The way gay men have managed to make their social scene more granular is impressive, even though it goes against modern ideals of everyone living/loving/being together as one unified community.  On the other hand,  it also makes dating and cruising much less complicated in the gay milieu.  People are able to go into sex-positive environments and get what they’re looking for.  If you wanted a muscleman in short-shorts, you went to Amnesia.  If you wanted that same guy but with a coke problem, you went to Backstreet.  If you wanted that same guy with the coke problem to blow you anonymously, you went to J-Wag’s.  If you wanted a mean and hairy daddy to stand on your chest, you went to Pipeline.

The existence of these niches means there’s likely something for everyone in the world of gay hookups.  A gay man doesn’t have to feel like a slob if he’s overweight because he knows that there are men out who are attracted to him (though they may not necessarily be the same men he’s attracted to).  A thin, hairy man doesn’t have to feel unattractive for the same reason.

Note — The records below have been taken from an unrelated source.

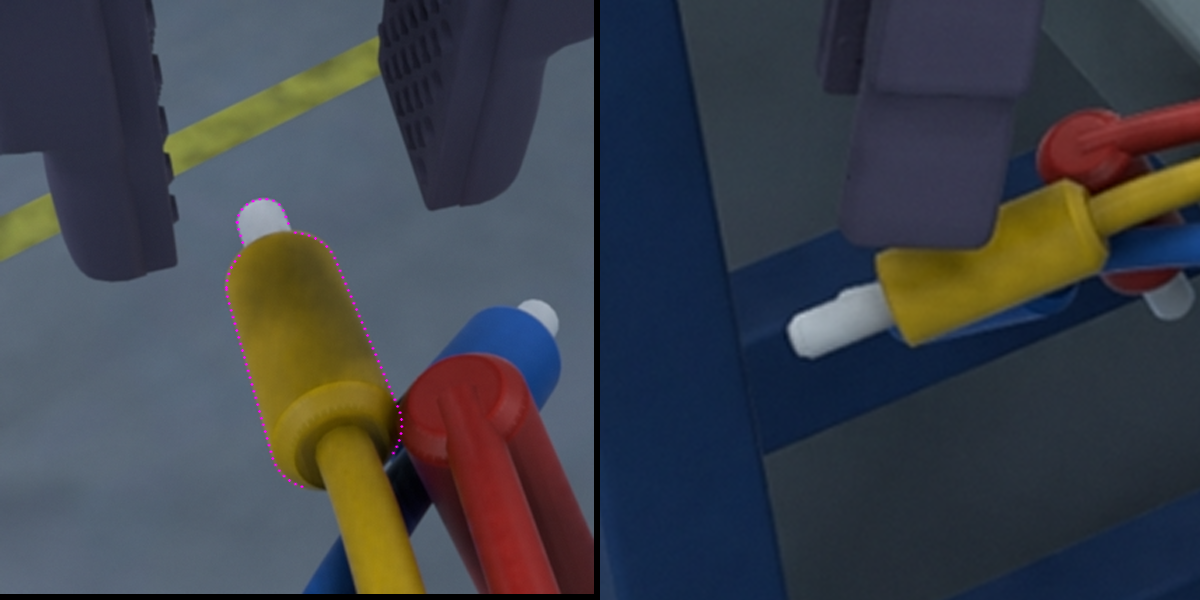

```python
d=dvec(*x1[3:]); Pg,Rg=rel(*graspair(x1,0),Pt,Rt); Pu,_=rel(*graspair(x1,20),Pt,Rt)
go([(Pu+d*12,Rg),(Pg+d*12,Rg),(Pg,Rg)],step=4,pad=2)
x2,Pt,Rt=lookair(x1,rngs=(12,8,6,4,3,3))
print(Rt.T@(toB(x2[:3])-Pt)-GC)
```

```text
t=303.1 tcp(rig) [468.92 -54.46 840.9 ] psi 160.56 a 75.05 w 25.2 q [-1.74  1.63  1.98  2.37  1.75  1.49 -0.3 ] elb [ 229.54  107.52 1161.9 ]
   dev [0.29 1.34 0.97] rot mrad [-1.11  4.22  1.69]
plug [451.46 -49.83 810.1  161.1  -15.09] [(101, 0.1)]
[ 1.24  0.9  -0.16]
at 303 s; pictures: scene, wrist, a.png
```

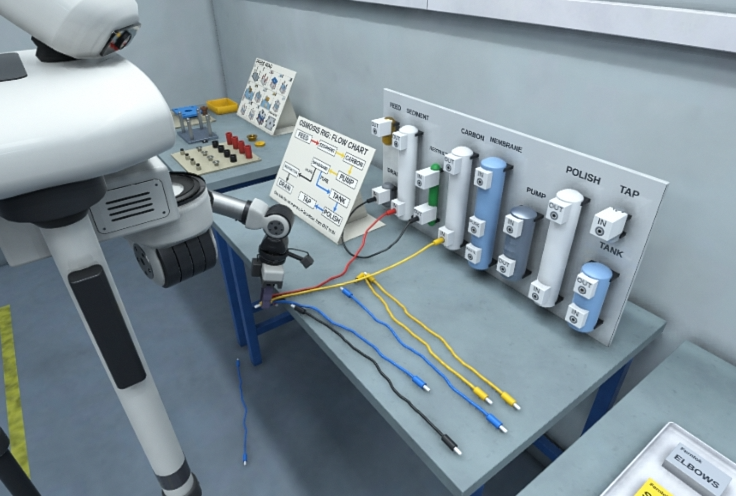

As a queer woman, however, I always found myself second-guessing my worth and attractiveness in my community, and mainly because I had an impossible time identifying potential partners.   I know that it would have been easier for me if I could have just gone to the motorcycle mama dyke bar. But the queer ladies of Memphis didn’t have a motorcycle dyke bar – or any bar at this point, to the best of my knowledge.  In 1999 we just had the Madison Flame, but if you weren’t a pretty college girl wearing makeup under her baseball cap, then you were pretty much left to your own devices.  Literally.

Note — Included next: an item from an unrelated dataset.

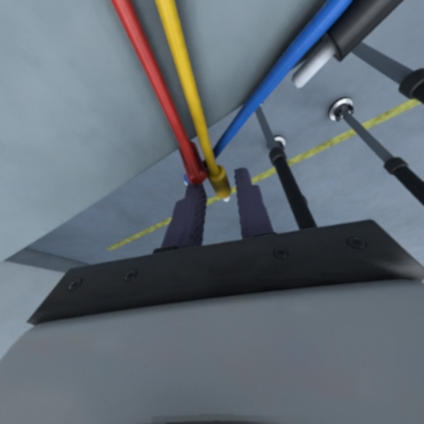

The internet has pretty much solved the hookup problem for the small-town queer kid, as it has solved many problems for gays who have issues with being closeted or isolated from other gays.  You would have thought that being in small towns would naturally lend toward more “cruisey” behavior on the part of queer ladies, but as far as I know there aren’t any dyke gloryholes in Athens, GA.  Still, the modern lady cub is in much better hands than I was in 1999 – she can just go online to any number of dating sites out there, describe herself, describe her preferences, and wait for a like-minded person to find her.  I wish there was a term that we could use to describe ourself.  If the menz are bears, then what are we?  Pandas?  Orcas?  Narwhals?  I like “Narwhals” best because they grow giant spiral spikes out of their heads, sort of like mother nature’s strap-on.

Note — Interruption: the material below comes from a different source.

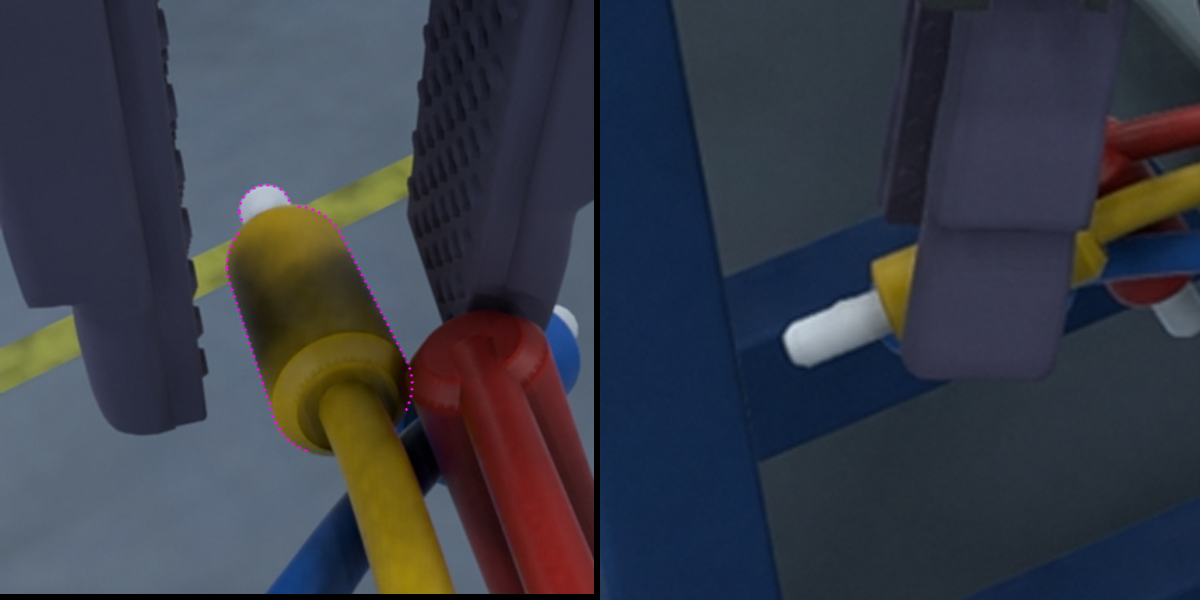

The internet might be the solution, but bar culture is such a staple of queer life to me.  I always want there to be bars, adult theatres, parks, parking lots, rest stops, bandana codes, gloryholes in restrooms, you name it, but I wish that queer women were a bigger part of that.  I don’t think that queers should have to mimick the way hetero people date, and as time passes I think we’re seeing an increasing willingness to assimilate into mainstream culture, and that makes me a  bit uncomfortable.  I want gayness to always be on the fringes, for our culture (not our lifestyle) to be something truly unique, and for real – because wouldn’t it be awesome to finally have a dyke motorcycle bar in Memphis, Tennessee?

*Cub – a younger (or younger looking) version of a bear, typically but not always with a smaller frame. The term is sometimes used to imply the passive partner in a relationship.Can be hairy or hairless.”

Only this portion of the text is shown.